As a former senior counterterrorism official, my mind rushes naturally to such considerations. But precisely because I’m now out of government, I have time — without the old adrenaline and the old pressure — to step back for a moment from the "whodunit" questions. And that drives me to something that may be both more simple and more true. The Boston bombings are a reminder that there are evil, violent people out there who are willing to murder an 8-year-old boy, maim innocent bystanders, and deliberately target ordinary citizens. I expect we’ll know more soon about their motives — but on some level, I’m not even sure I care that much. What’s the difference if they ascribe this atrocity to a neo-Nazi, radical Islamist, or separatist anti-government ideology? Whatever their motive, they’re cowardly murderers who need to be brought to justice.
The reflexive question — "Was this terrorism?" — shouted out so expectantly during the first press conferences after attacks on our fellow Americans, whether in Boston or Benghazi or elsewhere, reveals a certain cultural, even national, neurosis that we have about terrorism.
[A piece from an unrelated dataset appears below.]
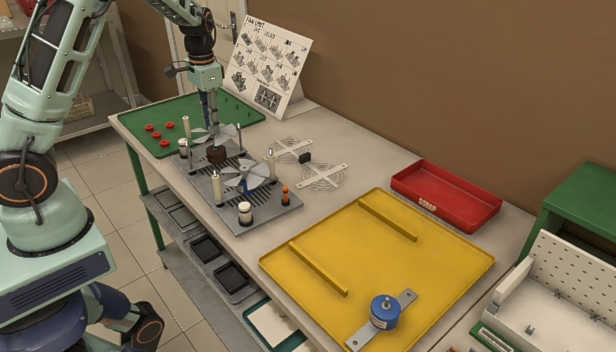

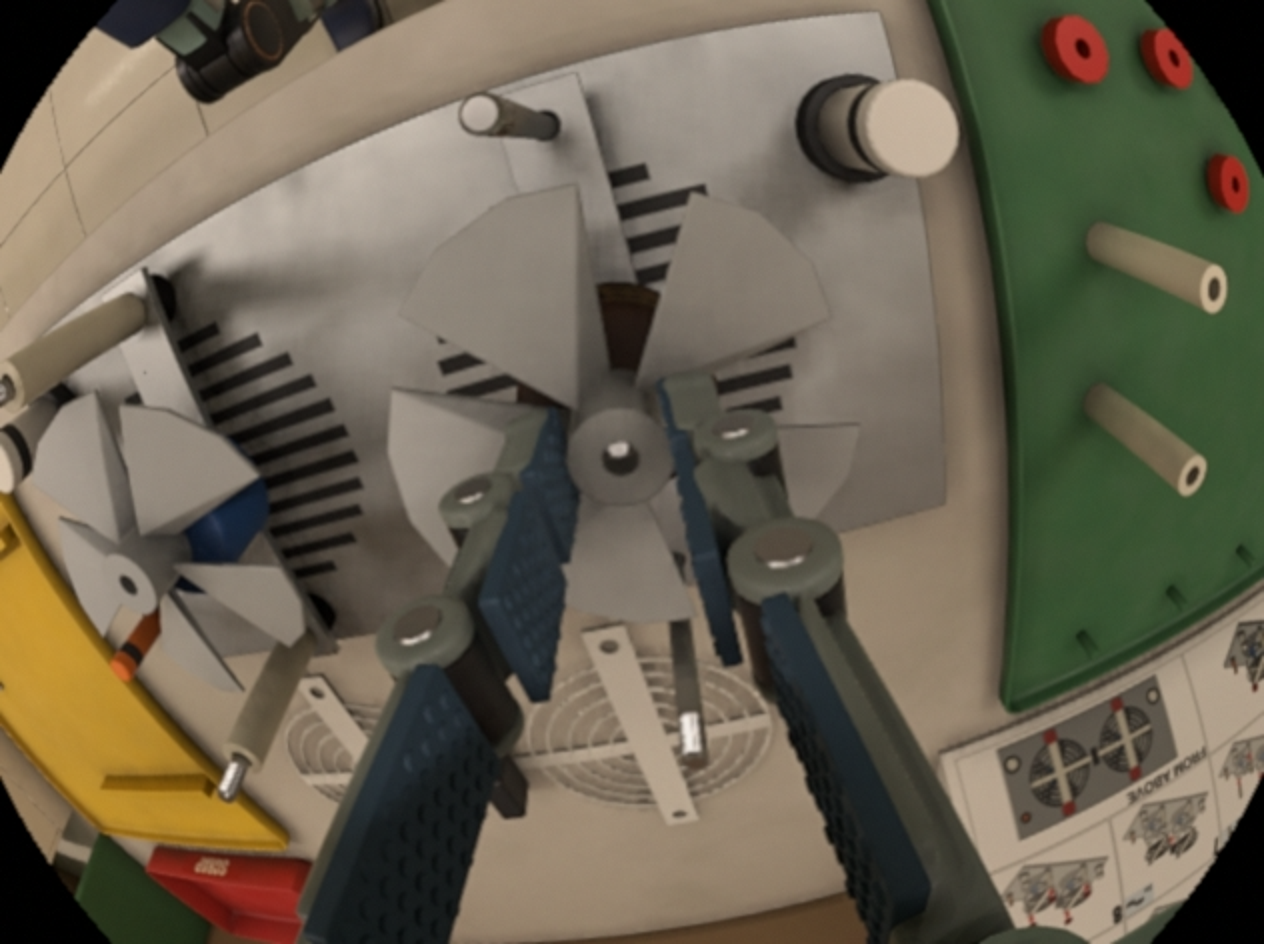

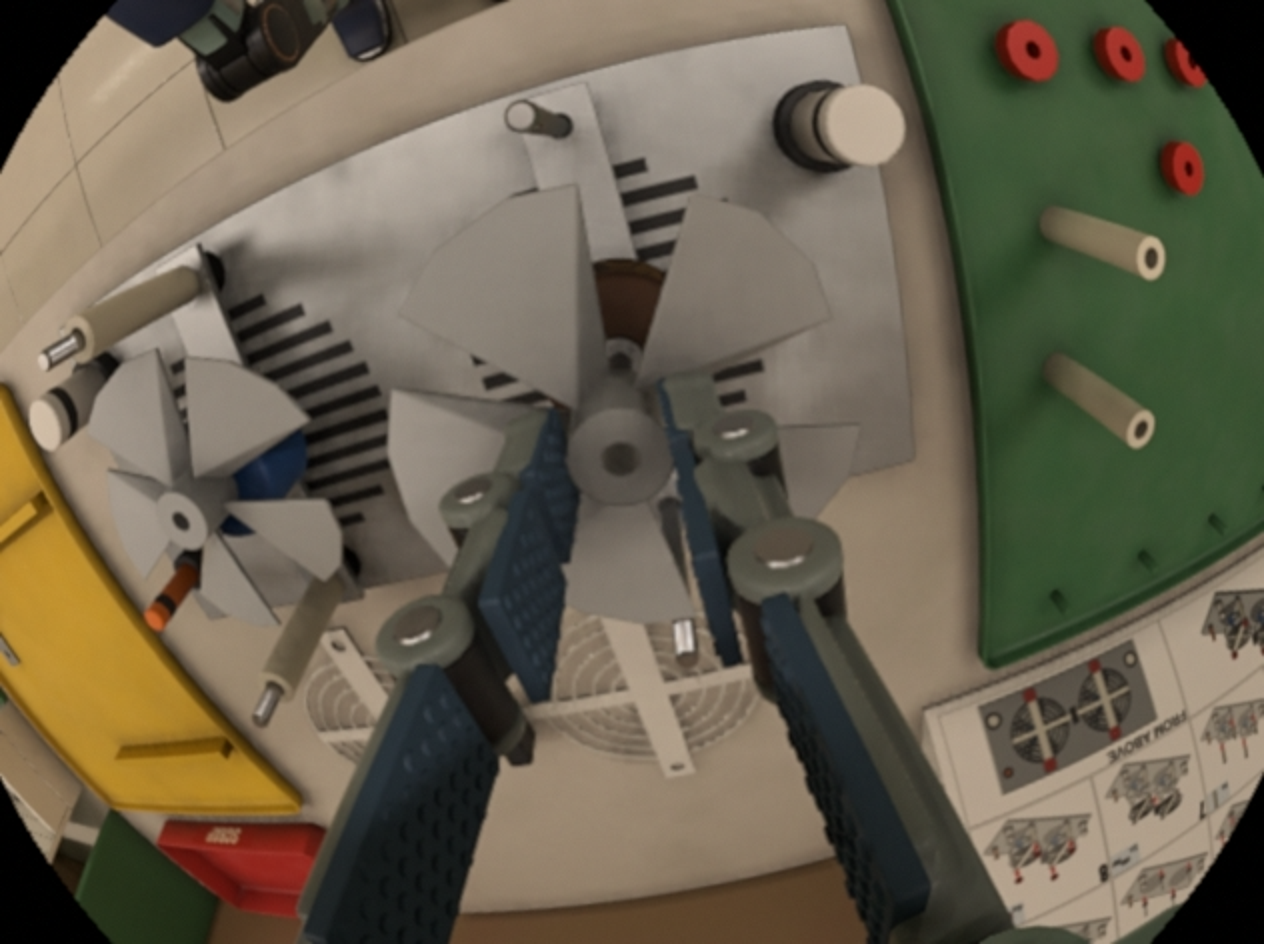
Of course this is terrorism, even if it turns out to have lacked a familiar motive — and I’m glad people acknowledged that immediately this time. But why should we care that much? Does it matter to the victims or their loved ones what warped ideology the perpetrators believed in? No. Will it make it any easier to stop the next attack? I doubt it, though motive certainly helps make solving attacks easier. Maybe next time, rather than indulging our appetite for gruesome details, uninformed and premature speculation, and round-the-clock coverage, we could all pause and try to deprive the perpetrators — whoever they are — of the thing
they most crave: attention.
For the people in government charged with protecting the homeland against terrorist attacks, the job has never been more difficult. Defending against spectacular attacks like 9/11 is one thing, but the Boston attack demonstrates how our definition of terrorism has changed — and how the job of defending ourselves has become all the harder.